Por: Diltino Ferreira*
Apesar de aparentes avanços na valorização da língua cabo-verdiana por meio de políticas linguísticas recentes, é crucial adotar uma abordagem crítica para que tais medidas não camuflem a persistente marginalização da nossa língua materna. A Constituição da República de Cabo Verde (2010), no artigo 9.º, afirma que “o Estado promove as condições para a oficialização da língua materna cabo-verdiana, em paridade com a língua portuguesa”. No papel, isso está em consonância com a Declaração Universal da UNESCO sobre os Direitos Linguísticos. Contudo, na prática, o que se observa é um pseudoavanço – um progresso mais estético do que efetivo, que mantém a língua cabo-verdiana num lugar secundário.
A situação de diglossia ainda vigente ilustra bem essa contradição. A língua portuguesa, com seu prestígio institucional, convive com uma valorização apenas simbólica do cabo-verdiano. A introdução da disciplina de Língua Cabo-verdiana no ano letivo de 2022/2023 é um marco histórico, mas seu caráter opcional, experimental e tardio (somente a partir do 10.º ano) denuncia uma concessão simbólica, e não um compromisso estrutural. Ensinar a língua materna nos últimos anos de escolaridade – e sob abordagem semelhante à de uma língua estrangeira – contradiz a pedagogia linguística mais básica e reforça a ideologia que relega a língua cabo-verdiana a uma posição de menor prestígio. Simultaneamente, a proposta de elevar a língua portuguesa a património imaterial da nação, no mesmo ano letivo, evidencia a centralidade do português no imaginário político. O português é, para a maioria da população, uma língua adquirida em contextos formais, e não materna. Enquanto isso, o inglês e o francês são ensinados desde cedo de forma sistemática. A língua cabo-verdiana, por outro lado, continua restrita a projetos-piloto e discursos de ocasião. Essa disparidade revela que o problema é mais político do que pedagógico.
Outro aspecto relevante é o lançamento, em fevereiro de 2025, do primeiro manual escolar de Língua Cabo-verdiana, que adotou uma abordagem pandialetal. A intenção de inclusão é compreensível, mas, ao tentar nivelar todas as variedades, o manual dilui traços específicos de cada uma e adota o que não representa nenhuma variedade viva e apaga a riqueza fonológica e simbólica da língua.
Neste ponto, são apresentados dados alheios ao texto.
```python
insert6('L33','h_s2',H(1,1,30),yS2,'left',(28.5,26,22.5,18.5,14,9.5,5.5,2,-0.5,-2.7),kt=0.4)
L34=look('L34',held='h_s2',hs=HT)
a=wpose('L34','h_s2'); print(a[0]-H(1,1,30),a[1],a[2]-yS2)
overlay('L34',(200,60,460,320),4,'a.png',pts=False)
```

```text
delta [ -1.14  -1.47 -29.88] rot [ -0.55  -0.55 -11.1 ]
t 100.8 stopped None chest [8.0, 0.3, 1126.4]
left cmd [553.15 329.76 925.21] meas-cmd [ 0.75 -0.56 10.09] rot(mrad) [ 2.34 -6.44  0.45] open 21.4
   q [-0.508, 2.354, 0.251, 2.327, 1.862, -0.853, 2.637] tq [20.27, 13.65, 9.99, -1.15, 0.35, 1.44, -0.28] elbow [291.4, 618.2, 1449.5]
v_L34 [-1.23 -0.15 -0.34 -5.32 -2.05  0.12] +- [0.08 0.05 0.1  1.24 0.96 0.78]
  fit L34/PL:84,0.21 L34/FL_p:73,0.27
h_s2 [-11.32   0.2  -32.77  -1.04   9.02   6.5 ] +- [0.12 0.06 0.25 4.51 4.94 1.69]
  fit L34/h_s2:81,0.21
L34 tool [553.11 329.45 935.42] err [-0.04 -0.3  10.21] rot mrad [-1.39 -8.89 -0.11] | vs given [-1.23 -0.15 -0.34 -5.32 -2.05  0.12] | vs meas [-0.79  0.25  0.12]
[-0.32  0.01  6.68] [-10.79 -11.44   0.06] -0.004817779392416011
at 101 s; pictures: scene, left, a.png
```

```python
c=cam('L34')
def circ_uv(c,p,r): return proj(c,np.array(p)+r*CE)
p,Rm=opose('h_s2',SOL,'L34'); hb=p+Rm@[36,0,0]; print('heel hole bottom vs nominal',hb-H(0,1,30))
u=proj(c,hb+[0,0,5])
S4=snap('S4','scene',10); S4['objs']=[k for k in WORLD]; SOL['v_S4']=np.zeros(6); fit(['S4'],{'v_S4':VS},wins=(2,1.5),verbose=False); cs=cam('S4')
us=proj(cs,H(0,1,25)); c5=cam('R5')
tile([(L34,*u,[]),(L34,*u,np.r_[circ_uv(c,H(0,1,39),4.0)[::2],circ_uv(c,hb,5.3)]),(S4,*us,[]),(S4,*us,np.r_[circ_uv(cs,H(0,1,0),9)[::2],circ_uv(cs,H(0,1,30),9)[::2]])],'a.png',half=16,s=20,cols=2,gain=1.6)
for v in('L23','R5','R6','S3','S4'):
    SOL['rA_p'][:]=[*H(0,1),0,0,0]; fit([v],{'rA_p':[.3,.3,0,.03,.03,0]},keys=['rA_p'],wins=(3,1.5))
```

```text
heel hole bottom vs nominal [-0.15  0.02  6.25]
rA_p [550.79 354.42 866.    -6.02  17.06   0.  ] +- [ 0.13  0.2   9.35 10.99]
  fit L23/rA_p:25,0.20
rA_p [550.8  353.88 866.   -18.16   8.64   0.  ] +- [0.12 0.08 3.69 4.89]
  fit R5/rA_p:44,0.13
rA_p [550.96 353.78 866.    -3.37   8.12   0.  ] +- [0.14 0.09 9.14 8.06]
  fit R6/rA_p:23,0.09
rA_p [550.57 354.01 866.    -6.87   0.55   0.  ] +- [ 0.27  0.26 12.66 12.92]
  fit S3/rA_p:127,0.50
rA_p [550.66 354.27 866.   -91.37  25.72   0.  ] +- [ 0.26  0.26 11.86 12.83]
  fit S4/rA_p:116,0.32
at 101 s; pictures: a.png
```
Tal artificialização pode gerar distanciamento em vez de pertencimento.
Em entrevista ao Expresso das Ilhas (março de 2025), o atual Ministro da Educação afirmou que é preciso “dar tempo ao tempo” e se referiu ao português como “idioma igualmente identitário”. Essa formulação revela um deslocamento perigoso: confundir a língua da escola com a da identidade. A língua materna não é a que se aprende na escola, mas a que nos constitui afetivamente desde a infância. Ao atribuir à língua portuguesa esse papel, corre-se o risco de deslegitimar a matriz identitária cabo-verdiana. Nesse contexto, precisamos questionar até que ponto o planeamento linguístico atual não esconde, sob o verniz da valorização, um projeto de assimilação. A padronização desconectada da realidade sociolinguística e o esvaziamento simbólico da língua são estratégias que, paradoxalmente, promovem a língua cabo-verdiana e, ao mesmo tempo, a neutralizam. Não se trata apenas de reconhecer o cabo-verdiano como língua oficial, mas de legitimá-lo como ferramenta de ensino, produção de conhecimento e expressão cultural.
A metáfora da Torre de Babel, sintetiza esse impasse. Na tradição bíblica, a confusão de línguas impede a construção da torre. Em Cabo Verde, a confusão não vem da diversidade linguística, mas das políticas incoerentes que a cercam. A diversidade interna da língua cabo-verdiana não é obstáculo, mas riqueza. O verdadeiro entrave são as decisões políticas que mascaram avanços e alimentam a ideia de que a valorização da língua cabo-verdiana é inviável. Enquanto as políticas forem formuladas de cima para baixo, sem escuta real das comunidades linguísticas, a construção da nossa “torre” – a língua cabo-verdiana plenamente reconhecida – continuará inconclusa. É preciso que o planeamento linguístico parta do chão onde vivem os falantes reais, com suas vozes múltiplas e legítimas. Só assim deixaremos de reproduzir a nossa própria “Babel crioula”, na qual se fala, canta e sente em crioulo, mas ainda se hesita em assumi-lo como fundação da nação.